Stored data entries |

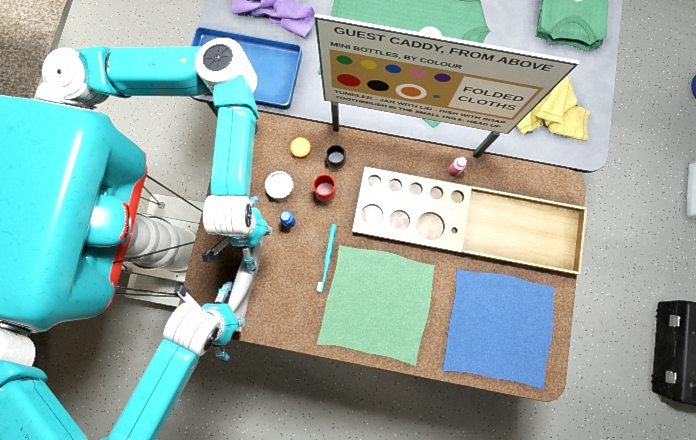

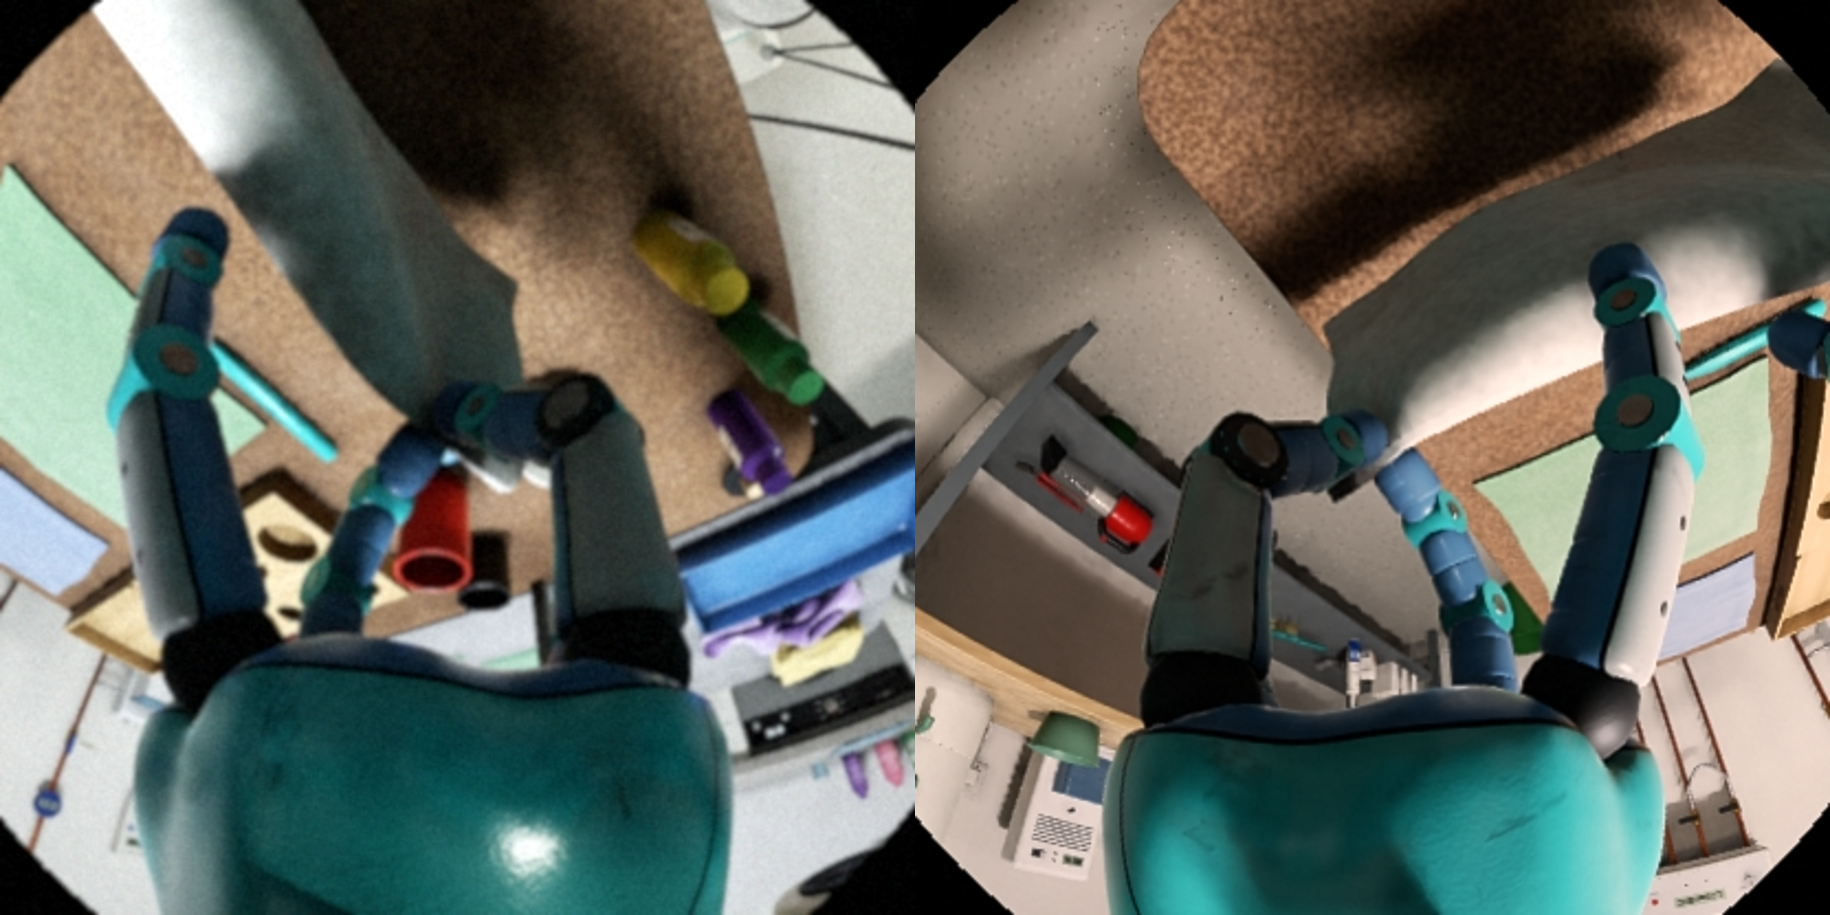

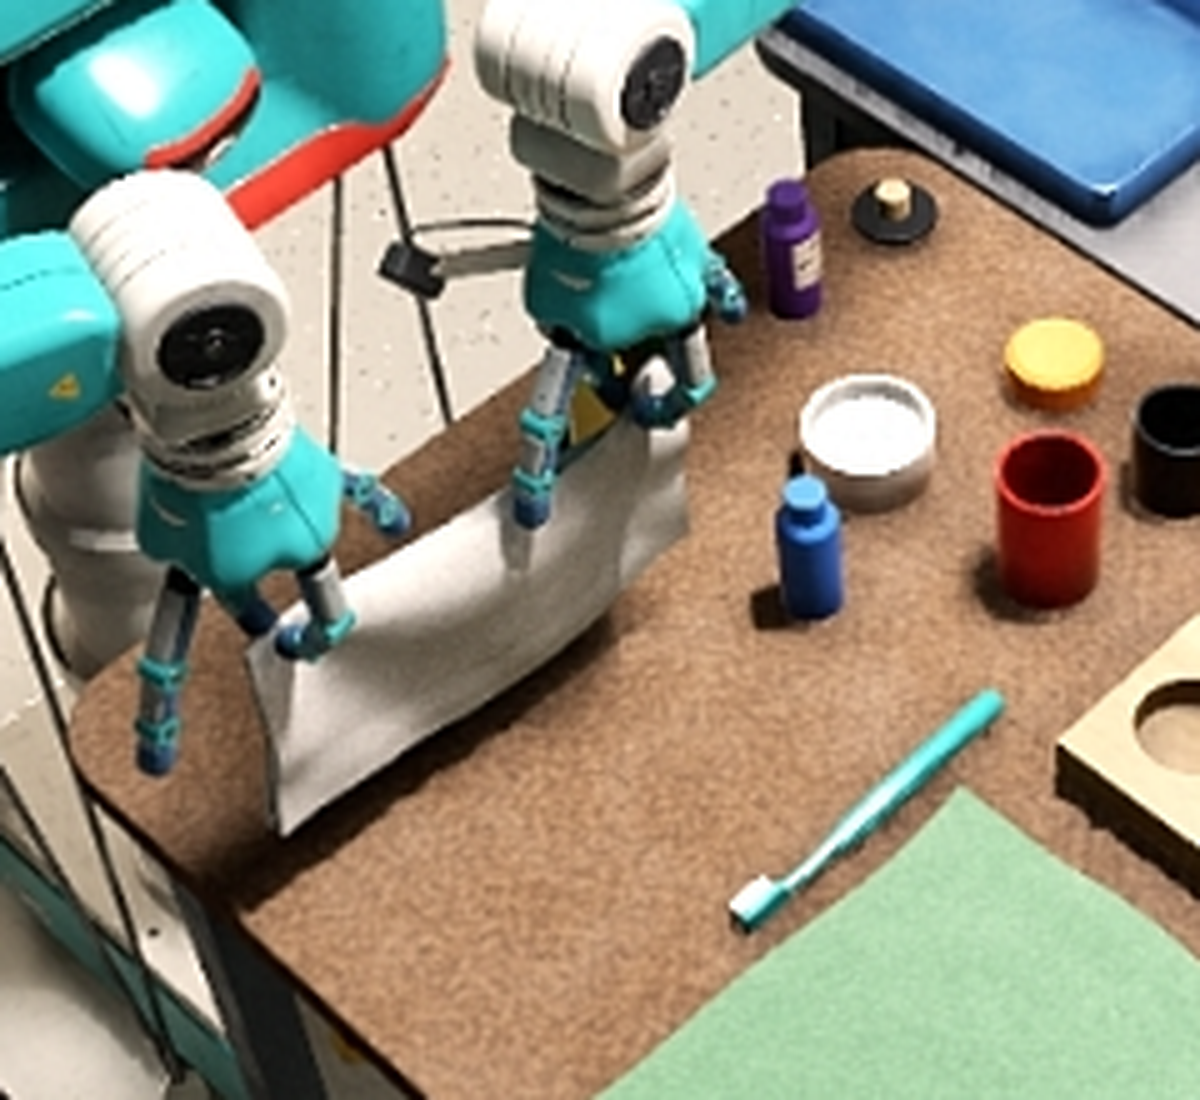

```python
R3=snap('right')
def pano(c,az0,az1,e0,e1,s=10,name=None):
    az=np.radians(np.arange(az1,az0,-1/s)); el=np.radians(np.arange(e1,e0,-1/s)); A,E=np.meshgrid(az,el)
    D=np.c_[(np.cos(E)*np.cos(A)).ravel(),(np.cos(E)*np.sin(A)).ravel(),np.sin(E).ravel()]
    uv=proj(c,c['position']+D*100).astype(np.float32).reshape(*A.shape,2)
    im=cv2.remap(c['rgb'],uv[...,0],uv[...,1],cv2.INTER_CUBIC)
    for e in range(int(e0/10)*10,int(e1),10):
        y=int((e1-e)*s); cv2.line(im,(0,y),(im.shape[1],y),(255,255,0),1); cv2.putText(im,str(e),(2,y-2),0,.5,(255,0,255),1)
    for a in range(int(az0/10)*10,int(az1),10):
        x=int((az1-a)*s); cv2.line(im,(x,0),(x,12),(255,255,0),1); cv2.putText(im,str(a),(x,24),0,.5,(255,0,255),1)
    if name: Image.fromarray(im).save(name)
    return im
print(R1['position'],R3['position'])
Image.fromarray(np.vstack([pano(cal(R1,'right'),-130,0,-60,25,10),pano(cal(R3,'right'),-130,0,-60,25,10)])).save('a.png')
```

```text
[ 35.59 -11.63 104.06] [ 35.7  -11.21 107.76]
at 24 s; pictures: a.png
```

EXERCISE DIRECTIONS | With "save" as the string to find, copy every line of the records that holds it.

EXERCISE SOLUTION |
    if name: Image.fromarray(im).save(name)
Image.fromarray(np.vstack([pano(cal(R1,'right'),-130,0,-60,25,10),pano(cal(R3,'right'),-130,0,-60,25,10)])).save('a.png')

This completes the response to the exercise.